What the Diocese of Kentucky may not be sufficiently aware of is that, should TWR not provide a way forward for the vast bulk of the Communion, then the Communion will break apart. On the conditions of TWR certain specific things are asked of ECUSA. These are in fact quite minimal requests, given the sense of outrage and broken trust felt in the majority of the Communion. So if they fail, these requests of ECUSA, the Communion will face certain implosion. The Primates of the Global South, and a majority of the Primates of the Communion, will not be willing to be gathered, and thus whatever holding action the TWR accomplished will have proven vain.

How can this be avoided?

1. By compliance to TWR.

2. Or by a decision to walk apart, in the name of several appeals mentioned above (unique American polity; Holy Spirit, etc).

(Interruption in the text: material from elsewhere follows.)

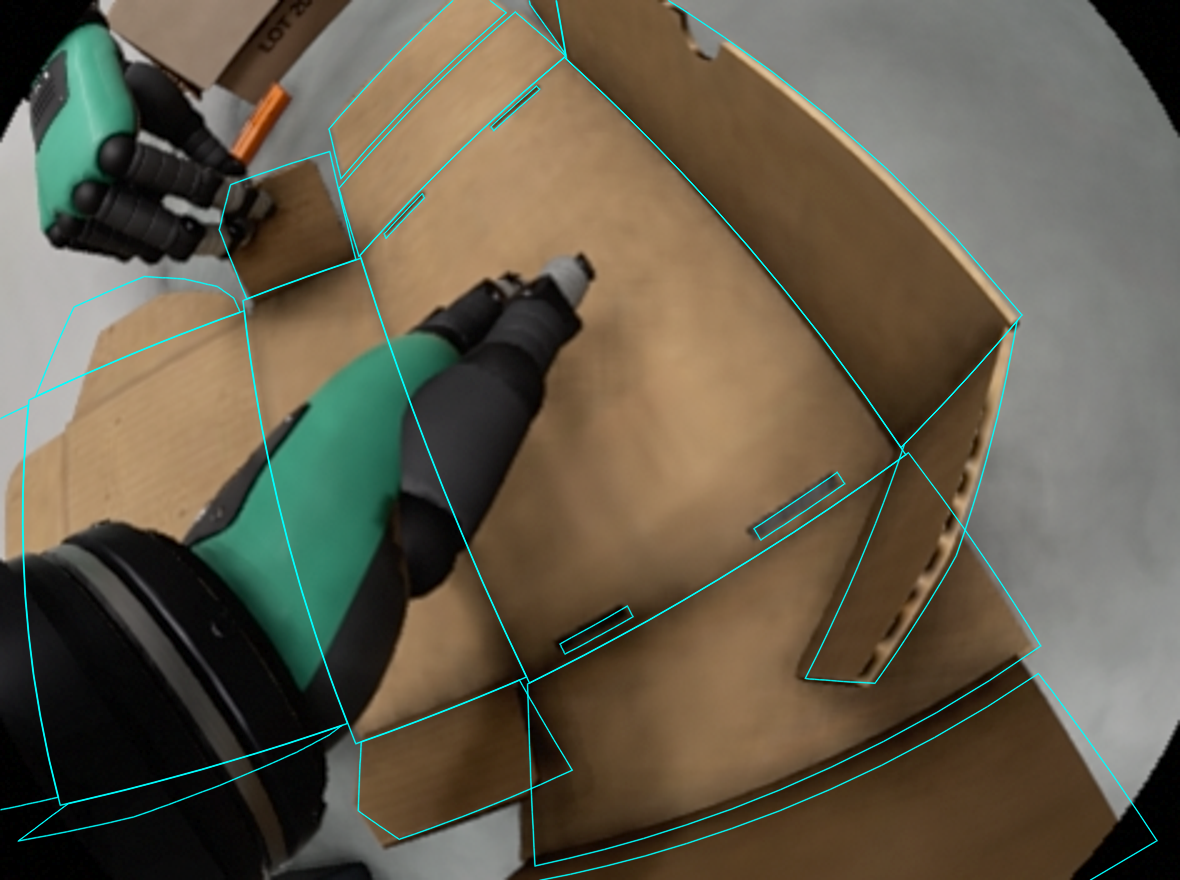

To think that there are other options is to ignore the specific season we are in as a worldwide Communion; or it is to engage in academic debate about the nature of fire when one is raging in the Living Room; or it is to try to buy time when there is none, any longer, for sale.

C. To conclude

My chief point has been to say:

1. It is past time when we can bring academic debate to a Report which in any way presumes to replace that Report, substantively, or formally, because we simply do not have the luxury of buying more time, given the extreme state of rupture;

2. The Report is a satisfactory account of how ECUSA has erred (see e.g. pp 30-31) and how it might rectify that, and that is surely one thing it was meant to be. Academic debate about points in the Report could well be accommodated in time, should they prove cogent and necessary. But to ignore the role of the Report as holding a proverbial ‘finger in the dyke’ would be a fatal mistake. If this Report does not keep the Communion forward, no substitute Report could do so;

3. ECUSA can dispute this or that aspect of the Report, or seek to circumvent its ‘perlocutionary force’ by rhetoric or spin or reductionism; but to the degree to which it does this, it will have destroyed any meaningful sense of the term ‘Communion’ and will not only have gone its own way in 2003, but will have seen to the dissolution of whatever was left of a common Communion identity and mission;

4. For this reason there are only two choices: compliance or choosing to walk apart. Putting things off for later meetings is of course attractive, and there is no reason this could not happen. But the cost is to have walked away, for a season anyway. The door could always stay open for compliance to Communion teaching, repentance, and walking together. In Christ, that door can never be closed.

What is unacceptable is declaring that the vast majority of the Communion, living at present in terms of compliance to TWR, are in a category of ‘leaving.’ They are in fact the ones holding the door open and pleading with ECUSA to comply with Communion teaching. If ECUSA wishes to go its own way, it needs, within the US context, to realize that is what the Windsor Report sees happening, unless it turns back and accepts the joys and the obligations of our Communion life as Anglicans.